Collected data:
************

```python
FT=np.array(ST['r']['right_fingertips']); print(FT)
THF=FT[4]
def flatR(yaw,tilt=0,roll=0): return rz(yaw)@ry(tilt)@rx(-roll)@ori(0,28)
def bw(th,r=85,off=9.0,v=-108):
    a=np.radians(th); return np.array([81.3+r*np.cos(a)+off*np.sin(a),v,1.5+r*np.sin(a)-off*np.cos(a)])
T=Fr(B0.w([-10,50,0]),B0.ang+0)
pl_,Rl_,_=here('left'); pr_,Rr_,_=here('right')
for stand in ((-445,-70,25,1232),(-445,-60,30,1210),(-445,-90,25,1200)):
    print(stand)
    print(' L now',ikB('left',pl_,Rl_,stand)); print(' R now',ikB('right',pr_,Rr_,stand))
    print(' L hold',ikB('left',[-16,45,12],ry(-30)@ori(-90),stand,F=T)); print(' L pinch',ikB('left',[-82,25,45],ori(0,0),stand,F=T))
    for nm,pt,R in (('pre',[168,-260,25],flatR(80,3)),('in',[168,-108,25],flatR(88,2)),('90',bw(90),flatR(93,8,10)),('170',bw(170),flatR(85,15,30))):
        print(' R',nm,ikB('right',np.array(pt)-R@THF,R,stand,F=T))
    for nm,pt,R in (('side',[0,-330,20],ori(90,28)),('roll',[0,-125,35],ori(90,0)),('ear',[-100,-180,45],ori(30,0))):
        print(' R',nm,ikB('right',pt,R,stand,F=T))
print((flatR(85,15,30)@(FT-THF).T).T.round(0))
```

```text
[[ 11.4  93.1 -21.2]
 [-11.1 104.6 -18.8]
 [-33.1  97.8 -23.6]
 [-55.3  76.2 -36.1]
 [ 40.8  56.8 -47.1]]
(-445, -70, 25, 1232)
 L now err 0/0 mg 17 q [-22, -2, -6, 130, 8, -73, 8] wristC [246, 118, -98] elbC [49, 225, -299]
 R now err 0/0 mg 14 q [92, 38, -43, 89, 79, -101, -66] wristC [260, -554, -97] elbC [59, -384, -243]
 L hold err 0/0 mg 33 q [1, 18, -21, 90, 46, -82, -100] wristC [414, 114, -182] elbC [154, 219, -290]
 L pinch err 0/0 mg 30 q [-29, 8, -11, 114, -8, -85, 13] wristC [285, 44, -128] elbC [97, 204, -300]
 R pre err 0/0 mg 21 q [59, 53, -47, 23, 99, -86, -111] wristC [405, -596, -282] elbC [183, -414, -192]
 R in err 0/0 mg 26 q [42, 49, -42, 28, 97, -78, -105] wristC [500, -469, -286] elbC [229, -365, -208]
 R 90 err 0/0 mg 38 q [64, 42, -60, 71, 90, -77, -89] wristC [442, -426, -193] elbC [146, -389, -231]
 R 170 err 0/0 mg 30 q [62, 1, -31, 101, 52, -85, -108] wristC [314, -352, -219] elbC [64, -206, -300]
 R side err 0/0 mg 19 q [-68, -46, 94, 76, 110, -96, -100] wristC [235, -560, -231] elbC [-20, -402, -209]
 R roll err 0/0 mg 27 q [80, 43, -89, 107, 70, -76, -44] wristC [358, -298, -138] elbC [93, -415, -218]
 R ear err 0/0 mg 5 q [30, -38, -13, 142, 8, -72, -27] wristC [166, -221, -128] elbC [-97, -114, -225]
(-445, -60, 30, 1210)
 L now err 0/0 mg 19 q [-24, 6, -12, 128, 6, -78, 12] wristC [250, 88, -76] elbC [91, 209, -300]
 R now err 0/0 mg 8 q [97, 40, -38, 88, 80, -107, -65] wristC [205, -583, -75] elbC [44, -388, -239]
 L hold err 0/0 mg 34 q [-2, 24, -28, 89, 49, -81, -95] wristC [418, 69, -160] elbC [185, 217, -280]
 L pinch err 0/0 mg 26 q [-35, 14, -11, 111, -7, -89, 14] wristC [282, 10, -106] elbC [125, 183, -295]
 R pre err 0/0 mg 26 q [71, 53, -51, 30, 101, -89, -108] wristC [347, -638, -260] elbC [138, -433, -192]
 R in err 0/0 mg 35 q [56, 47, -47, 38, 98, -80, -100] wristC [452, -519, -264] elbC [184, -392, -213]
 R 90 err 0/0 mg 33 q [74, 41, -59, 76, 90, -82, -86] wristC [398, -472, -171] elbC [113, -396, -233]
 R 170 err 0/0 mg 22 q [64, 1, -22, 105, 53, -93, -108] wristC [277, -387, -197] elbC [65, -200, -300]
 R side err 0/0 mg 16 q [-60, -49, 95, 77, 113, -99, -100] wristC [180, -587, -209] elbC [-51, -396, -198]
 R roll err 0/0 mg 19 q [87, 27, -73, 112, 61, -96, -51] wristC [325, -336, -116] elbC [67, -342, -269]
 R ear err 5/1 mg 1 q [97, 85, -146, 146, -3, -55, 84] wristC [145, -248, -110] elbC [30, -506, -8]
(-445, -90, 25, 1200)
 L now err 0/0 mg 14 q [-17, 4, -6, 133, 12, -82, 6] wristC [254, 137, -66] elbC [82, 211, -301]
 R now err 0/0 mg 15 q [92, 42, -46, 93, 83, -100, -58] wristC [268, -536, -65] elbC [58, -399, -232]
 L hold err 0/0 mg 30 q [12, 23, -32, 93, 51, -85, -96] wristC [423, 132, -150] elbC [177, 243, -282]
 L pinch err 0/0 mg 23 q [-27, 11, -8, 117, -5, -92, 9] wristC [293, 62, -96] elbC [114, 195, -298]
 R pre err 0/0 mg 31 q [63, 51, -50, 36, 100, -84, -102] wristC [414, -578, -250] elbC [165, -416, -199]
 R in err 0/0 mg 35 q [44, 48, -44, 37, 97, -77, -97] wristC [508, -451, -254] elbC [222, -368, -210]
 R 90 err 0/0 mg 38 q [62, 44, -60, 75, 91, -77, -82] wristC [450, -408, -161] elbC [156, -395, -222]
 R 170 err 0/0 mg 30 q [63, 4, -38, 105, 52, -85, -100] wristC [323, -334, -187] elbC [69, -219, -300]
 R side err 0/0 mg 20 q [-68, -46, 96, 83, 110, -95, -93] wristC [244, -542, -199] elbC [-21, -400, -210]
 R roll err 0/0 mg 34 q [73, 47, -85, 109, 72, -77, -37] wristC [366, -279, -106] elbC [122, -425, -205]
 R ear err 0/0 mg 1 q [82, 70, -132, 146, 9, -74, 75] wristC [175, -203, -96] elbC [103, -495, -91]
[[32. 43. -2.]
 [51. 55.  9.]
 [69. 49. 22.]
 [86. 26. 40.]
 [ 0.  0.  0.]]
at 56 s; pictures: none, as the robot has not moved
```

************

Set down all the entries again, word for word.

```python
FT=np.array(ST['r']['right_fingertips']); print(FT)
THF=FT[4]
def flatR(yaw,tilt=0,roll=0): return rz(yaw)@ry(tilt)@rx(-roll)@ori(0,28)
def bw(th,r=85,off=9.0,v=-108):
    a=np.radians(th); return np.array([81.3+r*np.cos(a)+off*np.sin(a),v,1.5+r*np.sin(a)-off*np.cos(a)])
T=Fr(B0.w([-10,50,0]),B0.ang+0)
pl_,Rl_,_=here('left'); pr_,Rr_,_=here('right')
for stand in ((-445,-70,25,1232),(-445,-60,30,1210),(-445,-90,25,1200)):
    print(stand)
    print(' L now',ikB('left',pl_,Rl_,stand)); print(' R now',ikB('right',pr_,Rr_,stand))
    print(' L hold',ikB('left',[-16,45,12],ry(-30)@ori(-90),stand,F=T)); print(' L pinch',ikB('left',[-82,25,45],ori(0,0),stand,F=T))
    for nm,pt,R in (('pre',[168,-260,25],flatR(80,3)),('in',[168,-108,25],flatR(88,2)),('90',bw(90),flatR(93,8,10)),('170',bw(170),flatR(85,15,30))):
        print(' R',nm,ikB('right',np.array(pt)-R@THF,R,stand,F=T))
    for nm,pt,R in (('side',[0,-330,20],ori(90,28)),('roll',[0,-125,35],ori(90,0)),('ear',[-100,-180,45],ori(30,0))):
        print(' R',nm,ikB('right',pt,R,stand,F=T))
print((flatR(85,15,30)@(FT-THF).T).T.round(0))
```

```text
[[ 11.4  93.1 -21.2]
 [-11.1 104.6 -18.8]
 [-33.1  97.8 -23.6]
 [-55.3  76.2 -36.1]
 [ 40.8  56.8 -47.1]]
(-445, -70, 25, 1232)
 L now err 0/0 mg 17 q [-22, -2, -6, 130, 8, -73, 8] wristC [246, 118, -98] elbC [49, 225, -299]
 R now err 0/0 mg 14 q [92, 38, -43, 89, 79, -101, -66] wristC [260, -554, -97] elbC [59, -384, -243]
 L hold err 0/0 mg 33 q [1, 18, -21, 90, 46, -82, -100] wristC [414, 114, -182] elbC [154, 219, -290]
 L pinch err 0/0 mg 30 q [-29, 8, -11, 114, -8, -85, 13] wristC [285, 44, -128] elbC [97, 204, -300]
 R pre err 0/0 mg 21 q [59, 53, -47, 23, 99, -86, -111] wristC [405, -596, -282] elbC [183, -414, -192]
 R in err 0/0 mg 26 q [42, 49, -42, 28, 97, -78, -105] wristC [500, -469, -286] elbC [229, -365, -208]
 R 90 err 0/0 mg 38 q [64, 42, -60, 71, 90, -77, -89] wristC [442, -426, -193] elbC [146, -389, -231]
 R 170 err 0/0 mg 30 q [62, 1, -31, 101, 52, -85, -108] wristC [314, -352, -219] elbC [64, -206, -300]
 R side err 0/0 mg 19 q [-68, -46, 94, 76, 110, -96, -100] wristC [235, -560, -231] elbC [-20, -402, -209]
 R roll err 0/0 mg 27 q [80, 43, -89, 107, 70, -76, -44] wristC [358, -298, -138] elbC [93, -415, -218]
 R ear err 0/0 mg 5 q [30, -38, -13, 142, 8, -72, -27] wristC [166, -221, -128] elbC [-97, -114, -225]
(-445, -60, 30, 1210)
 L now err 0/0 mg 19 q [-24, 6, -12, 128, 6, -78, 12] wristC [250, 88, -76] elbC [91, 209, -300]
 R now err 0/0 mg 8 q [97, 40, -38, 88, 80, -107, -65] wristC [205, -583, -75] elbC [44, -388, -239]
 L hold err 0/0 mg 34 q [-2, 24, -28, 89, 49, -81, -95] wristC [418, 69, -160] elbC [185, 217, -280]
 L pinch err 0/0 mg 26 q [-35, 14, -11, 111, -7, -89, 14] wristC [282, 10, -106] elbC [125, 183, -295]
 R pre err 0/0 mg 26 q [71, 53, -51, 30, 101, -89, -108] wristC [347, -638, -260] elbC [138, -433, -192]
 R in err 0/0 mg 35 q [56, 47, -47, 38, 98, -80, -100] wristC [452, -519, -264] elbC [184, -392, -213]
 R 90 err 0/0 mg 33 q [74, 41, -59, 76, 90, -82, -86] wristC [398, -472, -171] elbC [113, -396, -233]
 R 170 err 0/0 mg 22 q [64, 1, -22, 105, 53, -93, -108] wristC [277, -387, -197] elbC [65, -200, -300]
 R side err 0/0 mg 16 q [-60, -49, 95, 77, 113, -99, -100] wristC [180, -587, -209] elbC [-51, -396, -198]
 R roll err 0/0 mg 19 q [87, 27, -73, 112, 61, -96, -51] wristC [325, -336, -116] elbC [67, -342, -269]
 R ear err 5/1 mg 1 q [97, 85, -146, 146, -3, -55, 84] wristC [145, -248, -110] elbC [30, -506, -8]
(-445, -90, 25, 1200)
 L now err 0/0 mg 14 q [-17, 4, -6, 133, 12, -82, 6] wristC [254, 137, -66] elbC [82, 211, -301]
 R now err 0/0 mg 15 q [92, 42, -46, 93, 83, -100, -58] wristC [268, -536, -65] elbC [58, -399, -232]
 L hold err 0/0 mg 30 q [12, 23, -32, 93, 51, -85, -96] wristC [423, 132, -150] elbC [177, 243, -282]
 L pinch err 0/0 mg 23 q [-27, 11, -8, 117, -5, -92, 9] wristC [293, 62, -96] elbC [114, 195, -298]
 R pre err 0/0 mg 31 q [63, 51, -50, 36, 100, -84, -102] wristC [414, -578, -250] elbC [165, -416, -199]
 R in err 0/0 mg 35 q [44, 48, -44, 37, 97, -77, -97] wristC [508, -451, -254] elbC [222, -368, -210]
 R 90 err 0/0 mg 38 q [62, 44, -60, 75, 91, -77, -82] wristC [450, -408, -161] elbC [156, -395, -222]
 R 170 err 0/0 mg 30 q [63, 4, -38, 105, 52, -85, -100] wristC [323, -334, -187] elbC [69, -219, -300]
 R side err 0/0 mg 20 q [-68, -46, 96, 83, 110, -95, -93] wristC [244, -542, -199] elbC [-21, -400, -210]
 R roll err 0/0 mg 34 q [73, 47, -85, 109, 72, -77, -37] wristC [366, -279, -106] elbC [122, -425, -205]
 R ear err 0/0 mg 1 q [82, 70, -132, 146, 9, -74, 75] wristC [175, -203, -96] elbC [103, -495, -91]
[[32. 43. -2.]
 [51. 55.  9.]
 [69. 49. 22.]
 [86. 26. 40.]
 [ 0.  0.  0.]]
at 56 s; pictures: none, as the robot has not moved
```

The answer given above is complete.